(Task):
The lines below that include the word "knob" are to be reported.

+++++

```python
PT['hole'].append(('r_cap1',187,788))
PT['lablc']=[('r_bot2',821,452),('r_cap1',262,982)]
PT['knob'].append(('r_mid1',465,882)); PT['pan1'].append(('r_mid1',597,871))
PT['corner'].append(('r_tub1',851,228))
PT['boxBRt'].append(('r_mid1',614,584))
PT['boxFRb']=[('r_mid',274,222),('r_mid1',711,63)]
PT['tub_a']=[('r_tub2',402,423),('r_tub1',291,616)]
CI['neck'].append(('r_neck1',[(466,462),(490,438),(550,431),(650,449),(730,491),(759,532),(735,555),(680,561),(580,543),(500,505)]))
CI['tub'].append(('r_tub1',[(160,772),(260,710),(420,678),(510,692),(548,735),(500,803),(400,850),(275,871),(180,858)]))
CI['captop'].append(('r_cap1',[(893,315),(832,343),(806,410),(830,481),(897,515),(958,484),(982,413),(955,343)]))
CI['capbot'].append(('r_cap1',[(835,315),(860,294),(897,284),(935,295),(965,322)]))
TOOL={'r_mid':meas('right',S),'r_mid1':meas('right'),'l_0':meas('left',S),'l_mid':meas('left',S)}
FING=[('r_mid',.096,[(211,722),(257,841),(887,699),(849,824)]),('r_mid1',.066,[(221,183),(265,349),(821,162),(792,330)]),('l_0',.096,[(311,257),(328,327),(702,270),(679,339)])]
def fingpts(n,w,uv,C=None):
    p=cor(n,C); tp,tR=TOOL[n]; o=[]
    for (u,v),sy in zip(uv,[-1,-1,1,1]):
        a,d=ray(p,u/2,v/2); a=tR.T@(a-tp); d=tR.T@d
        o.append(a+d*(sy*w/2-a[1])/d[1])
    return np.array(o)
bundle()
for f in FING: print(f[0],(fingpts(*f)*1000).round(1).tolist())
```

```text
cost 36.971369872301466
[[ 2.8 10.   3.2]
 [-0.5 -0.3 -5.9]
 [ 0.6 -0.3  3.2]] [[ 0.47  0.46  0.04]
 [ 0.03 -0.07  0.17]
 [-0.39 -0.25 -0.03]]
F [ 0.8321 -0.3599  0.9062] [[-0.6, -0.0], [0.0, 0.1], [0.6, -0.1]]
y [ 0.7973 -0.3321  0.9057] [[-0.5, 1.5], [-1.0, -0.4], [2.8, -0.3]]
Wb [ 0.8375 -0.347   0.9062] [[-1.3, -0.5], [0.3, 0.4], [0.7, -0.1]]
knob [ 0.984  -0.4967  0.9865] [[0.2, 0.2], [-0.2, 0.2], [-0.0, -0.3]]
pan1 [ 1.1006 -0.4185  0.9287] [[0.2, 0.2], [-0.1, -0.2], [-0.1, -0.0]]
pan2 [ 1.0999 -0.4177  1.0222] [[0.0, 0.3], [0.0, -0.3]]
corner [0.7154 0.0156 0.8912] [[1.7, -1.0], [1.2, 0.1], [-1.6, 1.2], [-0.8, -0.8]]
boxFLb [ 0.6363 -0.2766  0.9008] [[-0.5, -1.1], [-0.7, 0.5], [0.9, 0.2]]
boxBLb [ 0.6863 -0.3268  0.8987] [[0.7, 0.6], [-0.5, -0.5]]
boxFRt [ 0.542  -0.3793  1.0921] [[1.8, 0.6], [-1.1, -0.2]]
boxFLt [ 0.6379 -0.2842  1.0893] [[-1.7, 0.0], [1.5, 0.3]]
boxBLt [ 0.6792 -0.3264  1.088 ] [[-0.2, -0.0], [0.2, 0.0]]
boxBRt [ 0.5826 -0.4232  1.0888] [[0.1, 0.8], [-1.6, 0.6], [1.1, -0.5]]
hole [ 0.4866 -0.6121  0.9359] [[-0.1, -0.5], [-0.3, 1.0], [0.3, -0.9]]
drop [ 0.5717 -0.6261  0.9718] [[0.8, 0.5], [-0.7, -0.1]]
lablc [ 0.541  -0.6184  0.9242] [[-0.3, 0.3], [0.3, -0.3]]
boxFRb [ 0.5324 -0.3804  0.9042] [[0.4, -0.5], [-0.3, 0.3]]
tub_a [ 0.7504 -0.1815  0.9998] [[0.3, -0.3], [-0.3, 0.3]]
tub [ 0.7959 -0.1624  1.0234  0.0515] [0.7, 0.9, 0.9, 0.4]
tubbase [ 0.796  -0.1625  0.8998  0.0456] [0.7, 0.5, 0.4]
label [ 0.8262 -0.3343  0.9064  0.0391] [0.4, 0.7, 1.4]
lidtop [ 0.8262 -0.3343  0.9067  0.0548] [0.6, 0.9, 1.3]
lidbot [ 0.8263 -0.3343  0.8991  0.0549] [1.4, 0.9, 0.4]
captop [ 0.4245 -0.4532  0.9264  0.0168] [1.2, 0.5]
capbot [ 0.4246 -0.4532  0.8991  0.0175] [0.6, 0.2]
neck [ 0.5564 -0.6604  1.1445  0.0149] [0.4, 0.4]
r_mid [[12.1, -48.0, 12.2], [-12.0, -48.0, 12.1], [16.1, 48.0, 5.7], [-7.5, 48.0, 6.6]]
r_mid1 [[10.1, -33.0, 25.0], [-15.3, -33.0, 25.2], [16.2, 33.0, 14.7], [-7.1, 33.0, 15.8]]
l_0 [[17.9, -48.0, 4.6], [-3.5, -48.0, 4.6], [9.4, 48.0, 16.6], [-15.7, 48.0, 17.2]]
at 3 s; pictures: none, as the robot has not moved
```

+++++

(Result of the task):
PT['knob'].append(('r_mid1',465,882)); PT['pan1'].append(('r_mid1',597,871))
knob [ 0.984  -0.4967  0.9865] [[0.2, 0.2], [-0.2, 0.2], [-0.0, -0.3]]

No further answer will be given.